My home, spiritual and otherwise has changed often in my life. Up until a few years ago, as most of you know, I lived in California. In Los Angeles, public pools don’t have lifeguards—[they] have life coaches. If they see you struggling in the water, they say, “Are you happy with the decisions you’re making?” and give you a pamphlet for a yoga studio.
The Buddhist Teacher Tara Brach tells the story of another Buddhist teacher in California, renowned for his wisdom and practice, who suddenly found himself forgetting things, where he was, what he was doing, even who he was. Early dementia. The first time this became serious for him was at a retreat he was leading. He arrived late, because he had forgotten how to get there. Once there he found over a hundred of his students sitting on cushions expectantly waiting for him to impart his wisdom, he climbed up on the dais, sat down and his mind went totally blank. He was panicking, his hands were sweating and everyone was staring at him. And then he did the only thing he could think of. He put his hands together, bowed his head slightly and with eyes closed started naming what he was feeling, “scared, anxious, confused, embarrassed” and as he named these feelings he began to relax and his memory started to return “calmer, teacher, students, dharma, here, now”. Finally, he was centered enough to open his eyes and continue his teaching. As he spoke, he noticed that almost all his students had been crying. (From Radical Acceptance by Tara Brach)

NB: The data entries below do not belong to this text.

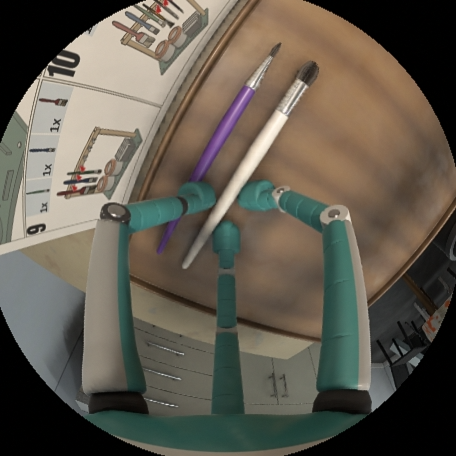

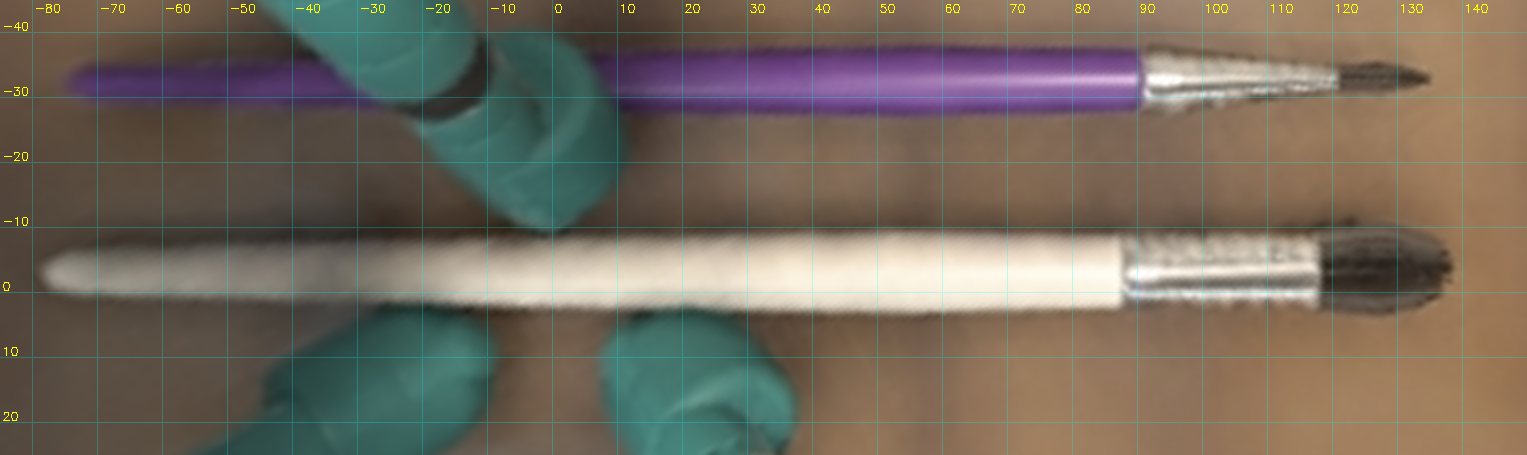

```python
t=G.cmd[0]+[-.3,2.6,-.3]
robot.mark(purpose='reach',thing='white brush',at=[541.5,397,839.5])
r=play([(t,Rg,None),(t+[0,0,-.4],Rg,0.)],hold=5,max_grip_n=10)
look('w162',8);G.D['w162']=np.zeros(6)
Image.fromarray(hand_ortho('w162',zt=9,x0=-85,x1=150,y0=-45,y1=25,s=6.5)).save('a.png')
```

The teacher’s willingness to welcome what he was feeling both negatively and positively allowed him to be at home in his own body in the midst of great fear. Many of his students said that they had never experienced the teaching of mindfulness as fully as that before. Buddhist training is ultimately about welcoming yourself to what is home for you. And in welcoming the fearful and painful into your home, they cease to have power over you.
It is my hope that we will live into our own selves individually and collectively this year. To learn to name and accept that which has wounded us and in that naming to imagine a better life, a better congregation. To welcome the stranger into our midst, whether someone new or that which we would rather not face in our own lives. This is the calling home I think really matters to us here today. In the words of G.K. Chesterton: To love means loving the unlovable. To forgive means pardoning the unpardonable. Faith means believing the unbelievable. Hope means hoping when everything seems hopeless.
I would hazard a guess and say that most of us want our hearts to feel at home more than even our comforts. By journeying in and journey out, we journey, towards a vague but compelling sense of wholeness with ourselves. Christians call this atonement at one ment with God/Spirit/All that which permeates all life. The vital truth is that going home is not about where you end up so much as that you get there.
It is good to be back together again.